I was invisible! My mind exploded into total, terrible wakefulness, and I knew exactly where and what I was.

Jesus!

I was trembling. How many more days would there be like this, waking up to that horrible shock of realization? If you’re lucky, and careful, and get control of yourself, maybe a lot more days. You have to stay calm, if you hope to keep going.

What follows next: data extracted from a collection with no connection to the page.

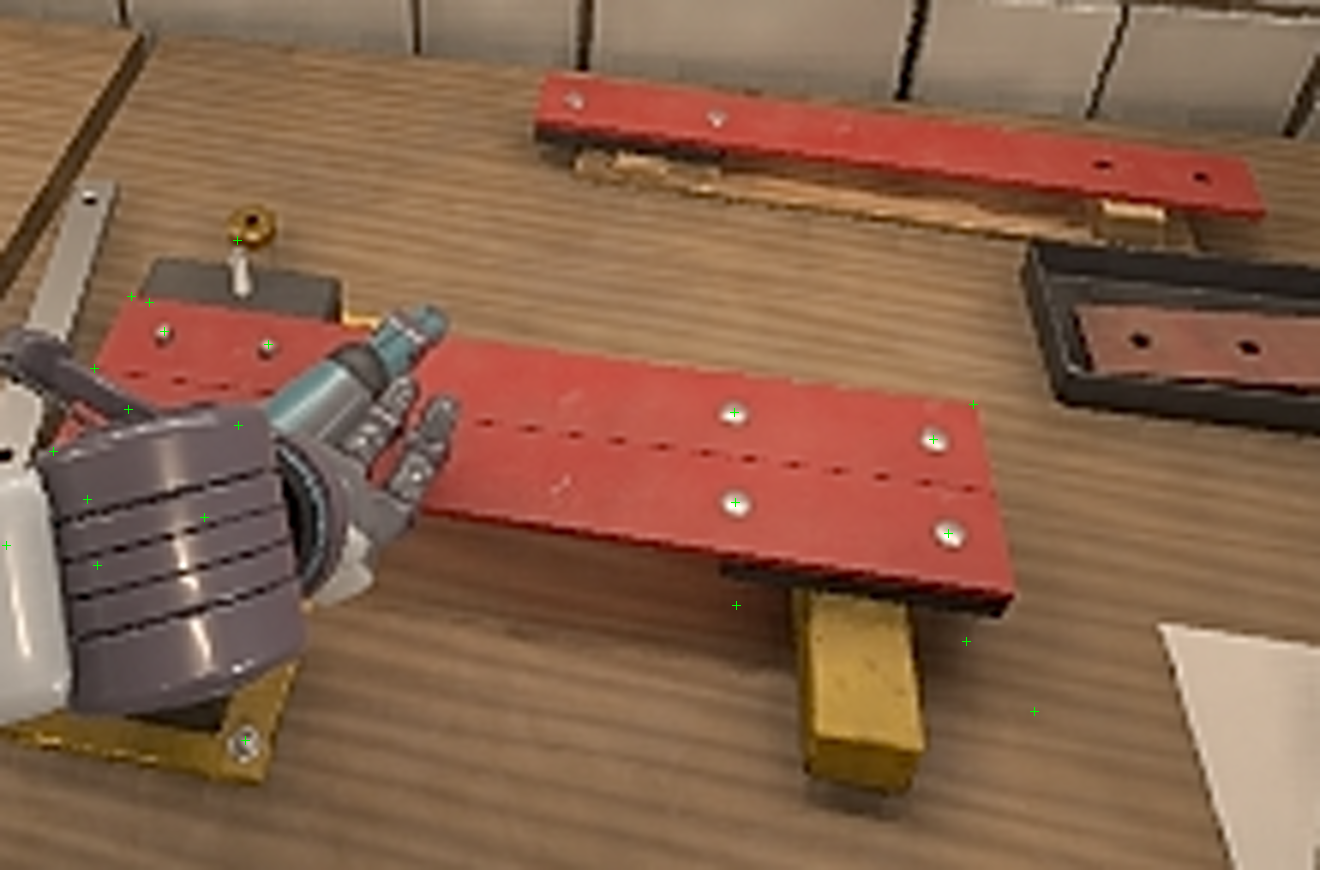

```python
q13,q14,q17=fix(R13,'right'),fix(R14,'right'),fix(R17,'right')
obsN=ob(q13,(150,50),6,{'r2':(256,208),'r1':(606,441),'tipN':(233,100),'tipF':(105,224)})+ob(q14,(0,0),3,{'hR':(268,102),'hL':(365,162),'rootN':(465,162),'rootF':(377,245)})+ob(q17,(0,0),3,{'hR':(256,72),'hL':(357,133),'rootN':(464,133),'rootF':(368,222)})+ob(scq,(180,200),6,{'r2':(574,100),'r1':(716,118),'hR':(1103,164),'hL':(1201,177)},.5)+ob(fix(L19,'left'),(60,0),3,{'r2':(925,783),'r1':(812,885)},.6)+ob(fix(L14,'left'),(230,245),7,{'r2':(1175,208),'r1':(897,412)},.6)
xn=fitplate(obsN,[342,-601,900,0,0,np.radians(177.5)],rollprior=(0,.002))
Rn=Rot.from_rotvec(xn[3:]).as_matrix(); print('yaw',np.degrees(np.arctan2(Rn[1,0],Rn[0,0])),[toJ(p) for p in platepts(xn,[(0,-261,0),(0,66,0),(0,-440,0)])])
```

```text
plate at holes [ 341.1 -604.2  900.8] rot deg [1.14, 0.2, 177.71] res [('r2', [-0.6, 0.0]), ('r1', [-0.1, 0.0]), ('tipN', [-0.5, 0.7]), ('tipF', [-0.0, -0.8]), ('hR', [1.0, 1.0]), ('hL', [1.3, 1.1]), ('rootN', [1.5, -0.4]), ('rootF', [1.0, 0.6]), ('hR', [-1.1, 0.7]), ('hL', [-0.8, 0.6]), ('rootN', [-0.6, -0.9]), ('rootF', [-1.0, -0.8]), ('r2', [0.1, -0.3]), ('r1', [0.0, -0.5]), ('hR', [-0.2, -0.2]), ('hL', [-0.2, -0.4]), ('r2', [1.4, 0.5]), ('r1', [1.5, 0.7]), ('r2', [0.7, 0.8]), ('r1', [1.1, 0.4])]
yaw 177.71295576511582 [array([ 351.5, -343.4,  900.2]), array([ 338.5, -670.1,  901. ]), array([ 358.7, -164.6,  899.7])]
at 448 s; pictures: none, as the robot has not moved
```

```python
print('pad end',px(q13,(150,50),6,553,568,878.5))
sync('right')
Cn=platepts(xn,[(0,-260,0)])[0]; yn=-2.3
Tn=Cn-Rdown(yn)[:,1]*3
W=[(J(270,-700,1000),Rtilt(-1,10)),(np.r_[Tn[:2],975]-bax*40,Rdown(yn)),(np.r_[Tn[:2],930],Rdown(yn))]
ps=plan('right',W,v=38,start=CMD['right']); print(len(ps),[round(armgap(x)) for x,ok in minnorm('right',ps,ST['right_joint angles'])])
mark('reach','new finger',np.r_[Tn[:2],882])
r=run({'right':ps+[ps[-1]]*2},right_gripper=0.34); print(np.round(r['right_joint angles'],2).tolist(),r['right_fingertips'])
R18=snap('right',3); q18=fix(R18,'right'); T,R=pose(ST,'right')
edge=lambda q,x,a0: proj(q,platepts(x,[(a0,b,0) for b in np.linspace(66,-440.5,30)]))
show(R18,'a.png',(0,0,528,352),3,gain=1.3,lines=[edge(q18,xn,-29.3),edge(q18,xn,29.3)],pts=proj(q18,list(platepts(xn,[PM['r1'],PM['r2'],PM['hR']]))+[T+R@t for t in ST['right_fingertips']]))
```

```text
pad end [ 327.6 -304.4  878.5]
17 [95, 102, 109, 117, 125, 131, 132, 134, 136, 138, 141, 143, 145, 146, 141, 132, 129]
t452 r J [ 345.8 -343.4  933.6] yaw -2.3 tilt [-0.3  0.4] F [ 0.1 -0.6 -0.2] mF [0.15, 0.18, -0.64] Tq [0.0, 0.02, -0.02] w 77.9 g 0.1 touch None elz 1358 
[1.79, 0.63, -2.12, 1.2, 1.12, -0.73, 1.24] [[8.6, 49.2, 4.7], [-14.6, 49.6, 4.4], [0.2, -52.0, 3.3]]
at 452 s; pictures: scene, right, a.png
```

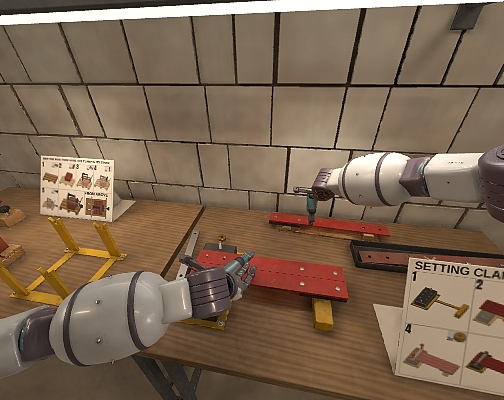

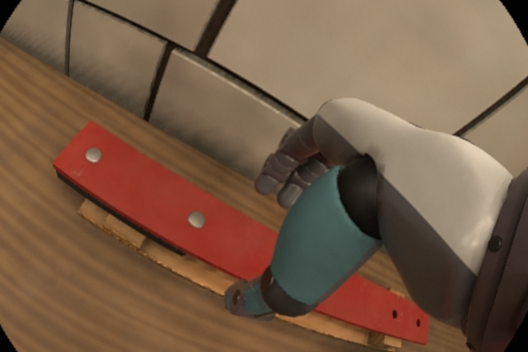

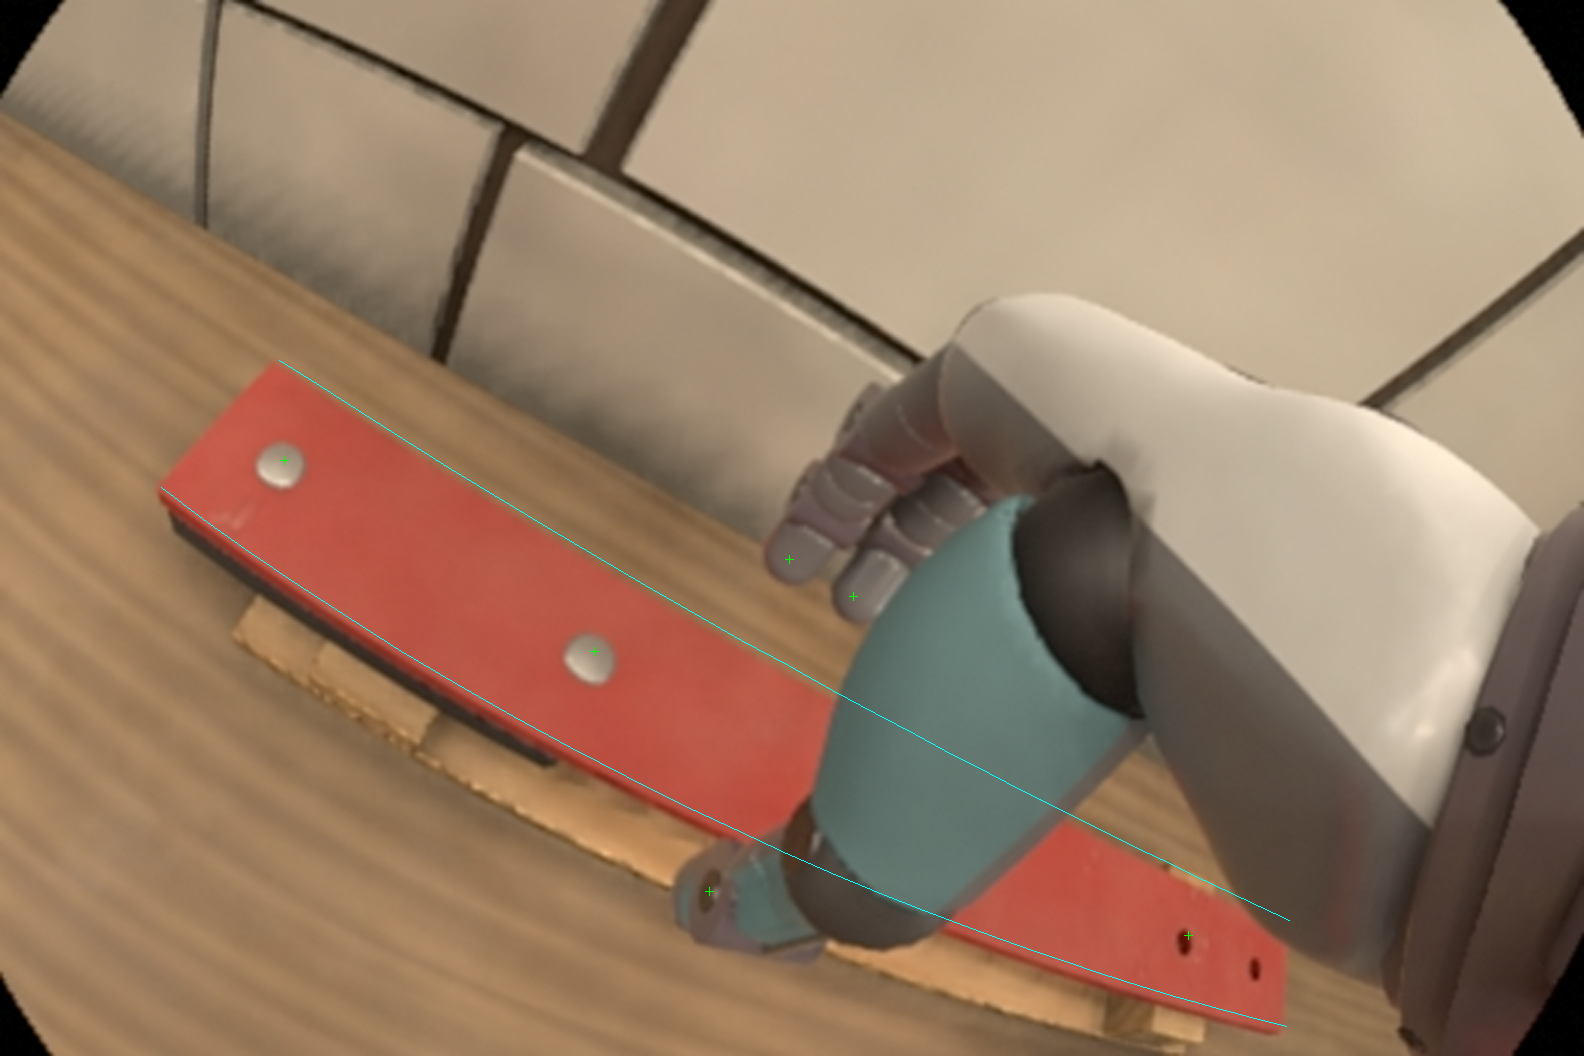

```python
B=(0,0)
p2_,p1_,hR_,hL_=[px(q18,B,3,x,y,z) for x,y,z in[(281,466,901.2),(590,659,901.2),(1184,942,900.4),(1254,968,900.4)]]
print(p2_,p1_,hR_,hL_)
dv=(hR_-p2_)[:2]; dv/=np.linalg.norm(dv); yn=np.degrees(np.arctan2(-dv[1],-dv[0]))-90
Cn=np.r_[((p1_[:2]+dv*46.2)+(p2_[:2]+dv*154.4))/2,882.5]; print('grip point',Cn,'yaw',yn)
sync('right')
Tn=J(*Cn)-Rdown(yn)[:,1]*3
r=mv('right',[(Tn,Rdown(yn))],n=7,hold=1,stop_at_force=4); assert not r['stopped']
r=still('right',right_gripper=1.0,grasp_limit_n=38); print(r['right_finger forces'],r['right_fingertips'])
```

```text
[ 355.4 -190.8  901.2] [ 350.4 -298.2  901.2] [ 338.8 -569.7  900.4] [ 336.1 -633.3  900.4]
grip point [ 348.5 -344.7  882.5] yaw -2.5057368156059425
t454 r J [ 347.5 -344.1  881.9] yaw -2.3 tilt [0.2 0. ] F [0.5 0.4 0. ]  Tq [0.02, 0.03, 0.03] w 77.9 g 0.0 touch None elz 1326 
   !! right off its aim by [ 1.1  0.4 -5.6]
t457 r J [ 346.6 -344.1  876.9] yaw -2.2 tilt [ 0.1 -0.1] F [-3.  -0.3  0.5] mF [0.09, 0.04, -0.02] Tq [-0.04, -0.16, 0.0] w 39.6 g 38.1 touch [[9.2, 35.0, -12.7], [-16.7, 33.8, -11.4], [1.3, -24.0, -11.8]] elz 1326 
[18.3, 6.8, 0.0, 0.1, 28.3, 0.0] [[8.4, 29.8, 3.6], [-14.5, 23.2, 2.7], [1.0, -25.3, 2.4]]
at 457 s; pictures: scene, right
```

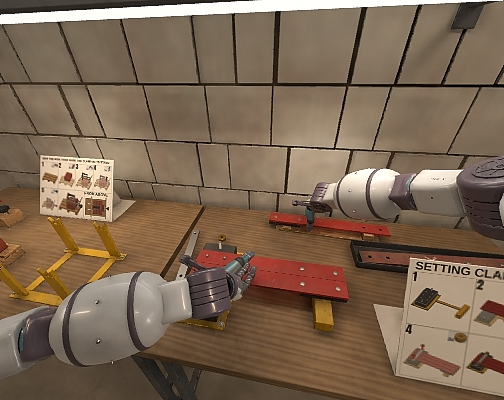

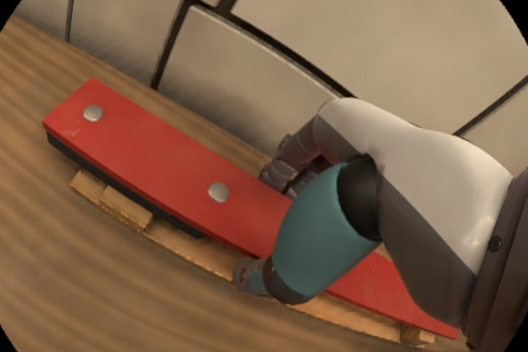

What about the food in my digestive system? Another layer of panic. I looked down at myself. I do not know what I hoped to find. Any outcome would have horrified me, I suppose. What I did in fact find was that I could just make out two short, translucent strands in what must be my colon. Some indigestible fiber or gristle. The moo shu, probably. Except for that, I was utterly invisible again. Somehow, during the night, the food I had eaten had been converted by my body to its own peculiar chemical or physical state. Or structure. Or whatever it was. Whatever I was. The whole thing — my condition — was incomprehensible. Preposterous. I felt like whimpering, and it may be that I did.

I had to fight down the panic, keep control of myself, figure out what to do next. Think things through calmly.

I had almost returned to complete invisibility. I tried to reason out whether that was good or bad, but my mind seemed unable to get hold of the problem. It didn’t matter whether it was good or bad: it was the way things were. I had to figure out how to proceed from here. Calmly.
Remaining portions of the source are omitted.